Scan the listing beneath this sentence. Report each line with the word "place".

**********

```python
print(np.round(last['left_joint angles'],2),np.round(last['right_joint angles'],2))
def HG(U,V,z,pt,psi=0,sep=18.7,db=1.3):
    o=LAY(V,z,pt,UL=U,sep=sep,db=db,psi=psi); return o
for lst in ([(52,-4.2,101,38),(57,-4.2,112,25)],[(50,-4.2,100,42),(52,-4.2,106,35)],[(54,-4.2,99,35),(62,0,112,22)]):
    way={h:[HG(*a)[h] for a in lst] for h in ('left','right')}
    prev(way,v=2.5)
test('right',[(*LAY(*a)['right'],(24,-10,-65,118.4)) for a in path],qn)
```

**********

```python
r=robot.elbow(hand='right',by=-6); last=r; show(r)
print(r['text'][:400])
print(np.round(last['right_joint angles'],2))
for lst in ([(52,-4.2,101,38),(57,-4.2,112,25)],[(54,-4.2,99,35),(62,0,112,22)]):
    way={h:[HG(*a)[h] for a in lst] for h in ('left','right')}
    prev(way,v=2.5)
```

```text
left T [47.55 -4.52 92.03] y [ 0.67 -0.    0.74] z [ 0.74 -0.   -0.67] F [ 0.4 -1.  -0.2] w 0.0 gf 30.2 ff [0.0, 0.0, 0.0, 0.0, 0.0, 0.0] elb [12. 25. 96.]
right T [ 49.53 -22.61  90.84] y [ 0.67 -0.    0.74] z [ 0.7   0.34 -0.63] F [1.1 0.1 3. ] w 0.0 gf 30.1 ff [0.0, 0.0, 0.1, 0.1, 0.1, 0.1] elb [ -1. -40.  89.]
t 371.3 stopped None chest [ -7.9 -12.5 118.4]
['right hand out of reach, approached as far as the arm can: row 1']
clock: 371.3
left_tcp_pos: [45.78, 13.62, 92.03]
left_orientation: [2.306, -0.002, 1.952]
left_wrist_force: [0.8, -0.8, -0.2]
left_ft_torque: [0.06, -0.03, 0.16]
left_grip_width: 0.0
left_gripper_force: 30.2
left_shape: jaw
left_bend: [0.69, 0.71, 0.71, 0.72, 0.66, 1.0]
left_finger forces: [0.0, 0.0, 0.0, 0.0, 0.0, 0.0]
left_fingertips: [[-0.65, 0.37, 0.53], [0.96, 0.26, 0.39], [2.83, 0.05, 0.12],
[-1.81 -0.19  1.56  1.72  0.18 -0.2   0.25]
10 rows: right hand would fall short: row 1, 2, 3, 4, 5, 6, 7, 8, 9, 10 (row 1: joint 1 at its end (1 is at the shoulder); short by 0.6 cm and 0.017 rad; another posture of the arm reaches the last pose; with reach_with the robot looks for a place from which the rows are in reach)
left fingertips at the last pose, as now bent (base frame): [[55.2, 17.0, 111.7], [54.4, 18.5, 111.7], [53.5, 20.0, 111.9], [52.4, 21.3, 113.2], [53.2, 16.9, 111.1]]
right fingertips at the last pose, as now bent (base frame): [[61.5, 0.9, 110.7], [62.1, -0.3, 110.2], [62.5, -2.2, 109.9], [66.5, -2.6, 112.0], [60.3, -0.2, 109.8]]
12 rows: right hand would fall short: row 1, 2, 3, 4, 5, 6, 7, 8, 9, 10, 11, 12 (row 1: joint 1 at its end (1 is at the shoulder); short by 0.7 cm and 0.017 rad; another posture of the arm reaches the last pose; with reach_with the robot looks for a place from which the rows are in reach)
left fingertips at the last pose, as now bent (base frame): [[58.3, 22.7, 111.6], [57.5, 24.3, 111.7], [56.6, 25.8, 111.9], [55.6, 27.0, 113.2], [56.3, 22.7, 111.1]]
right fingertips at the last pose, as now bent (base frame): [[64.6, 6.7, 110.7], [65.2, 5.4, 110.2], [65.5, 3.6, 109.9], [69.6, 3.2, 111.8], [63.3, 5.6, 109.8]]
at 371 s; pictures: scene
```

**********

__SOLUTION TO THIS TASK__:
10 rows: right hand would fall short: row 1, 2, 3, 4, 5, 6, 7, 8, 9, 10 (row 1: joint 1 at its end (1 is at the shoulder); short by 0.6 cm and 0.017 rad; another posture of the arm reaches the last pose; with reach_with the robot looks for a place from which the rows are in reach)
12 rows: right hand would fall short: row 1, 2, 3, 4, 5, 6, 7, 8, 9, 10, 11, 12 (row 1: joint 1 at its end (1 is at the shoulder); short by 0.7 cm and 0.017 rad; another posture of the arm reaches the last pose; with reach_with the robot looks for a place from which the rows are in reach)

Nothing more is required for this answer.